Sejak runtuhnya kekhalifahan Utsmaniyah pada tahun 1924, dunia Islam untuk pertama kalinya di dalam sejarah tidak memiliki seorang Khilafah. Setelah peristiwa itu, banyak bermunculan  gerakan-gerakan Islam yang mencoba untuk mendirikan kembali kekhalifahan.

Ada 4 model gerakan utama, dan Syaikh Ali Al-Umar mengatakan bahwa Ahrar Asy-Syam menganggap gerakan mereka berada dalam posisi ke-5 dari empat model yang ada dalam upaya pengembaliam Khilafah.

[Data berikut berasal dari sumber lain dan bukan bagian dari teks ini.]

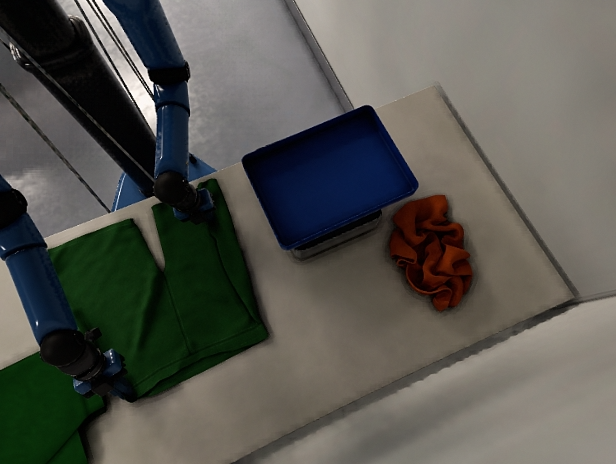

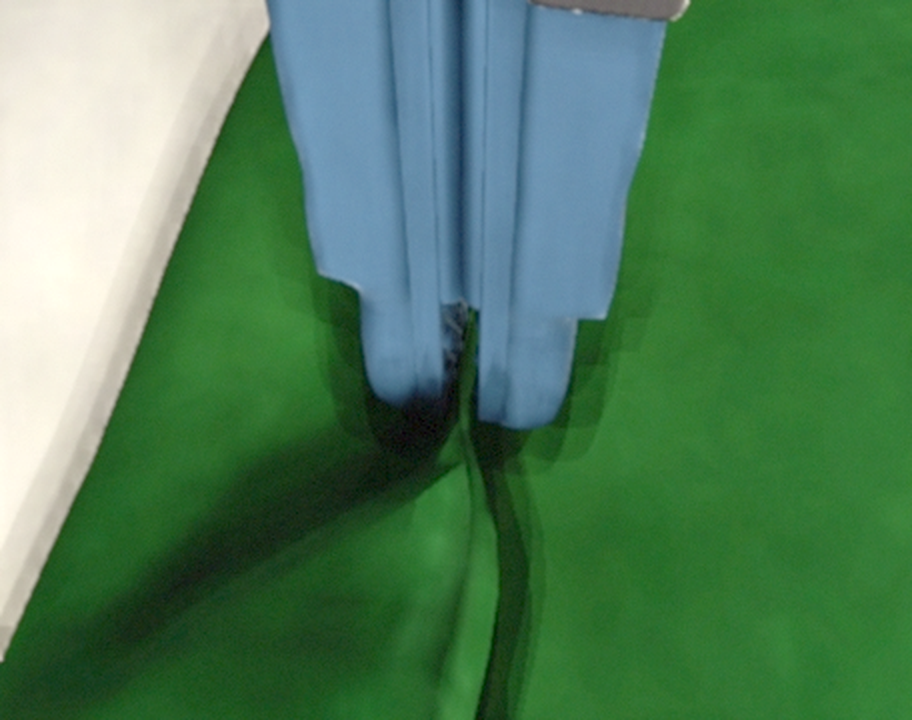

4 model Gerakan untuk membangun kembali kekhalifahan adalah sebagai berikut:

1. Mereka yang percaya bahwa umat Islam terlalu lemah dan tidak dapat membuat perubahan yang realistis melalui jalan memerangi seluruh dunia, dan satu-satunya cara untuk membangun kembali pemerintahan Islam adalah dengan memasuki lanskap politik saat ini dan mengubah realitas melalui politik, yang paling terkenal merepresentasikan kelompok ini adalah Ikhwanul Muslimin.

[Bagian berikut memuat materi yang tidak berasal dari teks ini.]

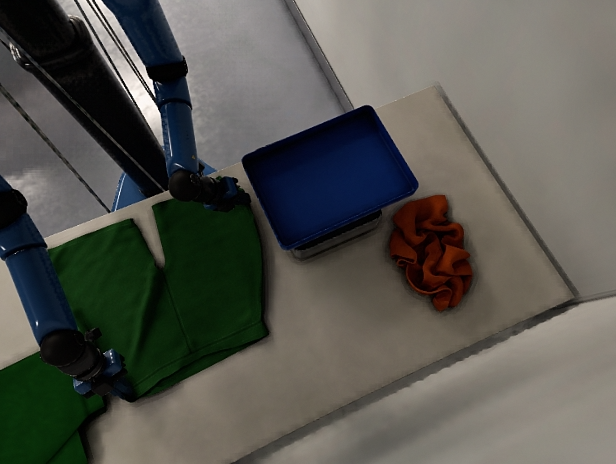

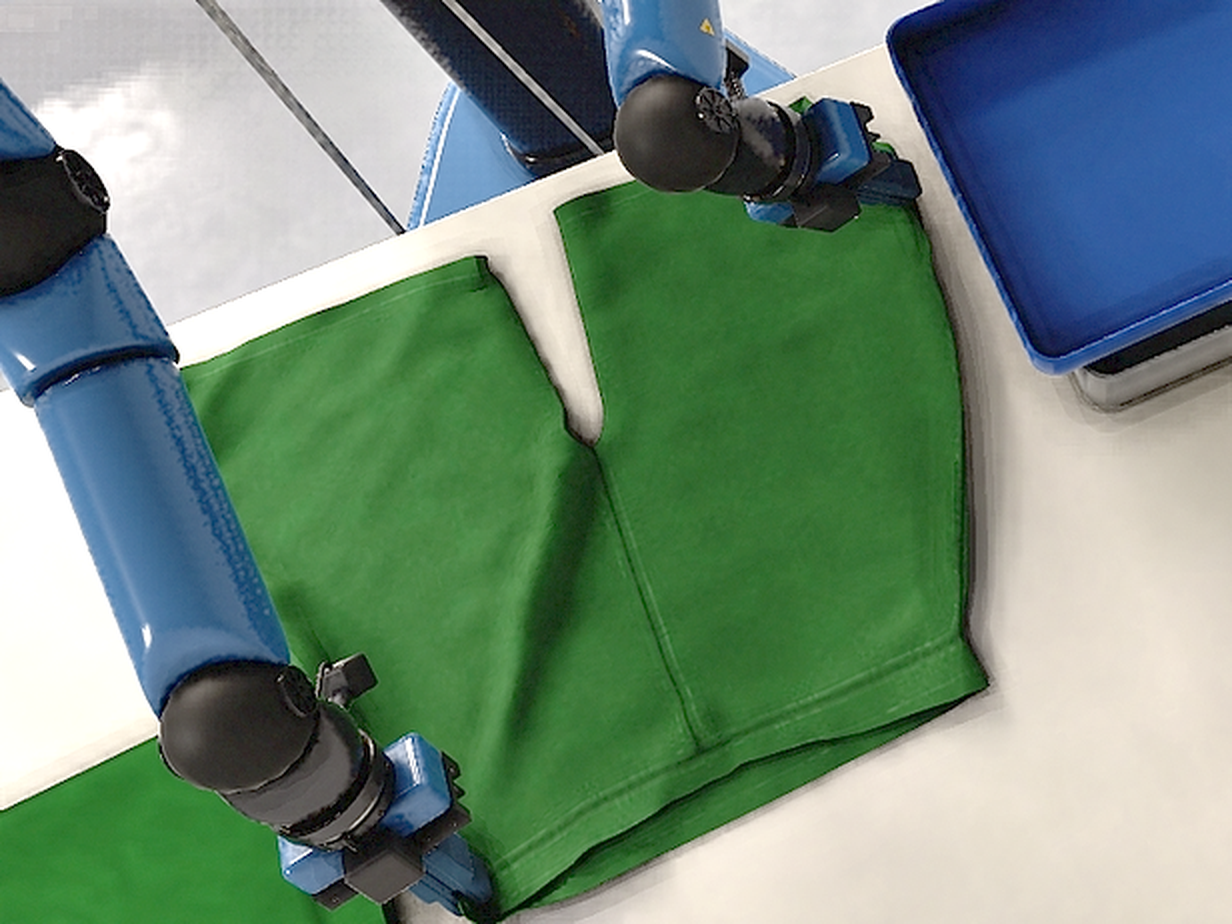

2. Kelompok kedua percaya bahwa Negara di dunia Muslim tidak akan berubah kecuali jika pribadi setiap muslim berubah dan kembali kepada Islam dengan ikhlas, kelompok ini percaya bahwa hal itu hanya mungkin dilakukan melalui dakwah dan menyerukan umat Islam lebih dekat dengan Islam, dan jika seorang Muslim melakukan perubahan kondisi mereka juga akan berubah. Yang paling terkenal merepresentasikan kelompok ini adalah Jamaat Al Tabligh

3. Kelompok ketiga percaya bahwa perubahan hanya dapat benar-benar terjadi bila dilakukan oleh penguasa atau Militer yang dibimbing untuk membangun kembali pemerintahan Islam, yang paling terkenal merepresentasikan kelompok ini adalah Hizbtut -Tahrir

4. Kelompok keempat adalah mereka yang percaya bahwa pemerintahan Islam hanya akan kembali ditegakkan melalui Jihad dan perang, bahwa apa yang diambil secara paksa hanya akan kembali dengan kekuatan,  di antara banyak kelompok Jihad,  yang paling terkenal merepresentasikan kelompok ini adalah Al-Qaeda.

Syaikh Ali Al-Umar mengatakan Ahrar Syam tidak termasuk dari salah satu dari 4 klasifikasi tersebut. Tetapi, menurut  dia, Ahrar memandang dirinya sebagai kelompok pada kategori ke-5. Kata Ali, Ahrar percaya gerakannya harus mengambil apa yang bermanfaat dari 4 model gerakan ini dan meninggalkan apa yang tidak bermanfaat.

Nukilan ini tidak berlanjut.